主人公関口佐紀(さき)、弟の朋典(とものり)。
その朋典が通う一風変わった《科学と実験の塾》の塾長、久和(くわ)先生。
26歳になったばかりで、右目が義眼、けれど特にかくそうともしていない。
助手の百瀬(ももせ)さん、もう30歳で、本人いわく。〈大好きなだんなさま〉とのふたり暮らし。
そして、奈良くん。
久和先生の甥っ子で、佐紀の同級生。
佐紀は弟のお迎え係として、坂の上にある一軒家の塾に足をはこぶ。
「週にたった二日しかない、救いの日。」
「その日だけを待ちわびて、惨めで惨めでしょうがない毎日を、どうにかやり過ごしている。」
★
【どうしてあのとき、なんであんなことをしちゃったんだろう】
このお話の、大きなテーマのひとつ、がこれだと思う。
そしてそれは、青春のテーマそのもの、かもしれない。
闘い抗うべき本丸、その苦しさはいつまで続くのか…。
歩き出すこと、歩きつづけること。
「そうしているうちに、やがて見えてくる新しい眺めがあるはずだ。」
「そんなにすぐには変わらない、と覚悟した途端に、こんなにも急加速で、目に映る風景が変わりだすなんて。」
最初の、「わかっている。わたしに絶望なんかはない。ただ、惨めなだけ。」から、「しあわせだった。ただただしあわせだった。」となるまでの展開、見事だなと。

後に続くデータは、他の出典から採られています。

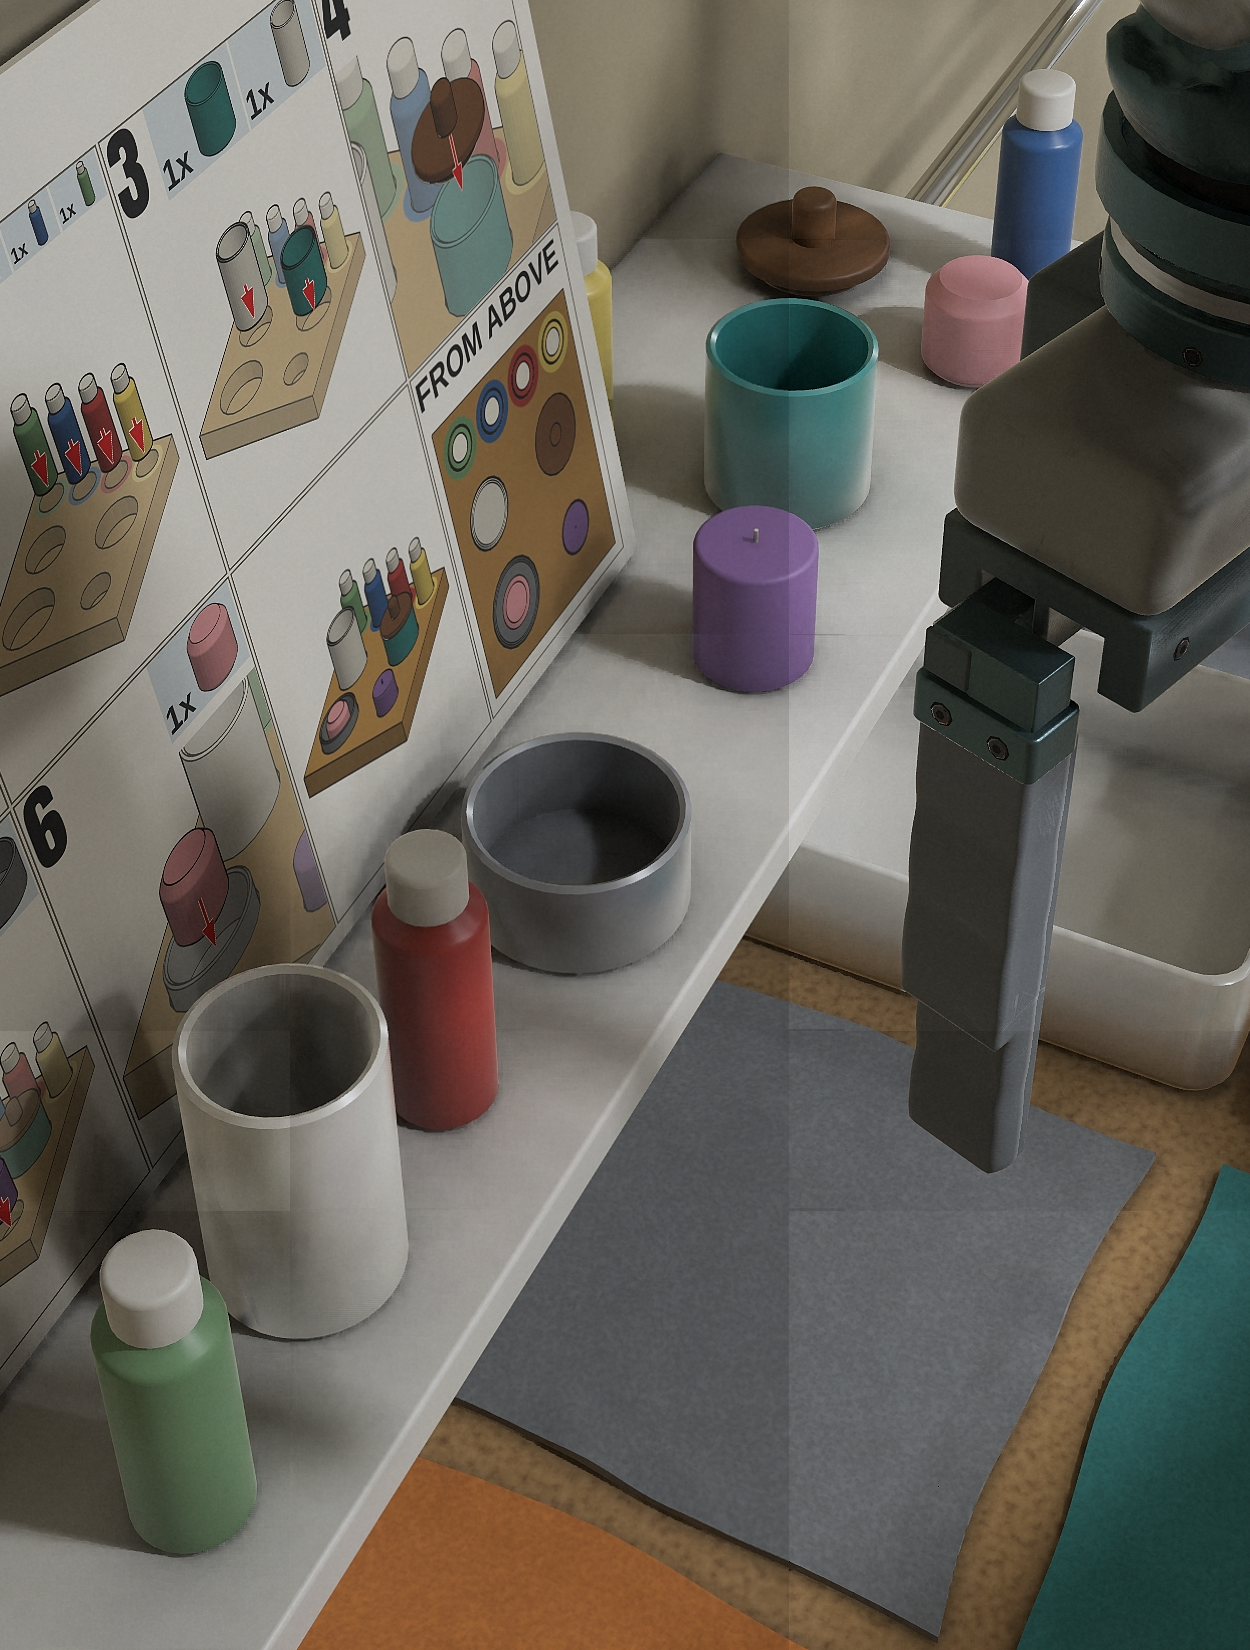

正直途中、結構つらくて読むのやめようかとさえ思ったりもした。
ただ終盤で、そのしあわせを得た代わりに、あるものを失ってしまう。
それは引き換えに、ではなかったかもしれないけれど、佐紀はそう感じてしまう。
そして…、ハッピーエンドとはいえないエンディング。
そのへんは、好き嫌い分かれるところ、かもなぁ。
個人的には、すごくもやもやした。
それは、小説としてのあり方に文句があるということではなく。
でも、「人の気持ちを思いやることができる人たち」が報われないとしたら?
それはやり方が微妙にまずかったのか?それとも、この不明瞭な結末をアンハッピーと決めつけなくてもいいのか?
やっぱり、こうではないもう少しハッピーな結末を探してしまう。
けれどもそれは、小説そのものを否定しているわけじゃないんだ。
書き手もまた、勝手に書き換えられないお話、なのかもしれないと思うから。
そのもやもやも含めて、読んでよかった、とこれを書きながらまた思う。
今調べてたら、この著者はまさに「14歳」に向けて小説を書いているそう。
もし自分が14歳のときに読めていたら(実際にはムリだけど)、どう感じただろうなぁ。